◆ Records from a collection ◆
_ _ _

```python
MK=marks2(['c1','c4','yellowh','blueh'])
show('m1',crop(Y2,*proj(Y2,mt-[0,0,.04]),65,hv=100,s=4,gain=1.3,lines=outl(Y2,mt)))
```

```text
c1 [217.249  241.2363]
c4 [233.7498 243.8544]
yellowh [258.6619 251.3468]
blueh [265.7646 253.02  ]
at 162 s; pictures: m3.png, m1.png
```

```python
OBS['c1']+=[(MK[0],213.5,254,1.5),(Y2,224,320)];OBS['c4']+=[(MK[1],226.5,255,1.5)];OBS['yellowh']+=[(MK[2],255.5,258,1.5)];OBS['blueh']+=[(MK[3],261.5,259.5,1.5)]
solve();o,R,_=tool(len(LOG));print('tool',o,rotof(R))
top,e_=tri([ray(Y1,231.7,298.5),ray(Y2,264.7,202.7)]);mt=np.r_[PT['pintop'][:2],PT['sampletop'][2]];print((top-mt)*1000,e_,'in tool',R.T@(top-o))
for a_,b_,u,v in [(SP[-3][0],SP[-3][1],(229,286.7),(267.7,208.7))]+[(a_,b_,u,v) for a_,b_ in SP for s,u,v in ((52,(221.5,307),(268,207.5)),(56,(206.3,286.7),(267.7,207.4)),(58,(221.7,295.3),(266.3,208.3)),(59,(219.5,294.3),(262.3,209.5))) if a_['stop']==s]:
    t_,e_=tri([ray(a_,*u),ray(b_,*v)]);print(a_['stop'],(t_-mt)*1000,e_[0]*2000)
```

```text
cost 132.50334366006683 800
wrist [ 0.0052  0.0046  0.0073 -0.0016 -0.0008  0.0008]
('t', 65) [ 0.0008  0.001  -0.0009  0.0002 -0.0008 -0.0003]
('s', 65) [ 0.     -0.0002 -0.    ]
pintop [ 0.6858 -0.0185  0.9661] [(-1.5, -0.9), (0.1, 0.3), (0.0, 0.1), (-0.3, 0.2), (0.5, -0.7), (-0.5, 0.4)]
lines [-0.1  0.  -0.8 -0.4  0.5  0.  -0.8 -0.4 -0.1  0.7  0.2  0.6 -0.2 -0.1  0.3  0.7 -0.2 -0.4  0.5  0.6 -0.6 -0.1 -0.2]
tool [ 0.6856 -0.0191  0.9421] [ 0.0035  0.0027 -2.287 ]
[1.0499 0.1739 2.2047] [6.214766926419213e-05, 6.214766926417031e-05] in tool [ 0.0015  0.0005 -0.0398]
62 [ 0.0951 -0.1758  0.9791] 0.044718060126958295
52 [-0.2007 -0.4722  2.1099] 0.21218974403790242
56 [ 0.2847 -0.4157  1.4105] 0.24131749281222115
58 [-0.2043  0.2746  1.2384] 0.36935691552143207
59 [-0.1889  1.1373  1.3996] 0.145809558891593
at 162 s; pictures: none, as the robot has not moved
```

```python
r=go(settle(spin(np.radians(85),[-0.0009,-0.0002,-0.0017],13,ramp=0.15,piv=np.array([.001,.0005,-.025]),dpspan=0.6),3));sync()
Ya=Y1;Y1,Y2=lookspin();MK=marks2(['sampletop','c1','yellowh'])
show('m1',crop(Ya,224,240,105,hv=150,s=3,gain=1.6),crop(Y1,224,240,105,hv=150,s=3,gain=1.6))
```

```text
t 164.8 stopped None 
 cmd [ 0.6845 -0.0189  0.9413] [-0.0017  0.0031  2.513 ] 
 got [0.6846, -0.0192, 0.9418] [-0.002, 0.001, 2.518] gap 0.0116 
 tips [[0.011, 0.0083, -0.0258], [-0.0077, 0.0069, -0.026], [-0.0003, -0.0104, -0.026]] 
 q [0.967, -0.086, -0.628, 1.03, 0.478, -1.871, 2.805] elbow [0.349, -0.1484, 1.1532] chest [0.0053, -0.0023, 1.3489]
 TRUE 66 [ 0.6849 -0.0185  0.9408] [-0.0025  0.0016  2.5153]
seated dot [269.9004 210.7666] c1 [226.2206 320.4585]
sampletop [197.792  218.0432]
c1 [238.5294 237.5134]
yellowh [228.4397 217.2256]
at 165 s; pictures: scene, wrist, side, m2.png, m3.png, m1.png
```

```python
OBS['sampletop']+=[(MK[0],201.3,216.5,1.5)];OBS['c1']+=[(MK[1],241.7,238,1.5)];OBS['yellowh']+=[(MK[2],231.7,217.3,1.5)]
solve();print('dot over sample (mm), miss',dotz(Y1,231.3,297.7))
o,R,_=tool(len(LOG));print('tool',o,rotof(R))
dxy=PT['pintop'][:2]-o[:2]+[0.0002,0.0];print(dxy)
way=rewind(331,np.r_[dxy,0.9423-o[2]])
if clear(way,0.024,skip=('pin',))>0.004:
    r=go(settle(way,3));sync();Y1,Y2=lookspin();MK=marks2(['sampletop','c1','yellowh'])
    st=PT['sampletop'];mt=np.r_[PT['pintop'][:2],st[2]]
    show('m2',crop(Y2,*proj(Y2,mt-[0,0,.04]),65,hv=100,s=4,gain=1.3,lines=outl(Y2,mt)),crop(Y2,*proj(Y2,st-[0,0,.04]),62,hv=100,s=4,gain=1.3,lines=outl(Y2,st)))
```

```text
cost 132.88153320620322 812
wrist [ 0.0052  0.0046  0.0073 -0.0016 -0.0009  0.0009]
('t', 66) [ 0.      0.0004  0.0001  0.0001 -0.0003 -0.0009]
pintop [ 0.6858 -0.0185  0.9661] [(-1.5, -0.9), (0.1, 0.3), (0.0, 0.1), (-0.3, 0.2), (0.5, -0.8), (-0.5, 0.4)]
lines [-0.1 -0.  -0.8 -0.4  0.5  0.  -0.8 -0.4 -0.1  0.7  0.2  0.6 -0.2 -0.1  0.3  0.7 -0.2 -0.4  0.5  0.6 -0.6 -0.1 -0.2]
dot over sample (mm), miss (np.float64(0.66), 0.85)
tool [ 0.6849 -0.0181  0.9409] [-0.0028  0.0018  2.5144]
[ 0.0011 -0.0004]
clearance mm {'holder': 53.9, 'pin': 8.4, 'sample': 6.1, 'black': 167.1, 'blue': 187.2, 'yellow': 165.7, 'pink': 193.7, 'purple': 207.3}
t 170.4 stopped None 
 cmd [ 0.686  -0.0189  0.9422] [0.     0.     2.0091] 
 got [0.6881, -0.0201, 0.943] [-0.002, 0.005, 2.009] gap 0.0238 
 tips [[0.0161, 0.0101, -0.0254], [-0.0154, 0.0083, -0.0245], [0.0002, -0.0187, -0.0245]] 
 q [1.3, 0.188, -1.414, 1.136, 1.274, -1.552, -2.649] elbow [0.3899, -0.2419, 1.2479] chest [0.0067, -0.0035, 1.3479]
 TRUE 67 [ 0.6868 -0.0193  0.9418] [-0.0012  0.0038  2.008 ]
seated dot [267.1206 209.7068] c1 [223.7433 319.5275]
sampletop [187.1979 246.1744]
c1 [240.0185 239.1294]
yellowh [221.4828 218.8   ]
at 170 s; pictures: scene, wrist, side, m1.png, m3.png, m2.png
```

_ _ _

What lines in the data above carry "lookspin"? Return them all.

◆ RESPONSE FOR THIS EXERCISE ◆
Ya=Y1;Y1,Y2=lookspin();MK=marks2(['sampletop','c1','yellowh'])
    r=go(settle(way,3));sync();Y1,Y2=lookspin();MK=marks2(['sampletop','c1','yellowh'])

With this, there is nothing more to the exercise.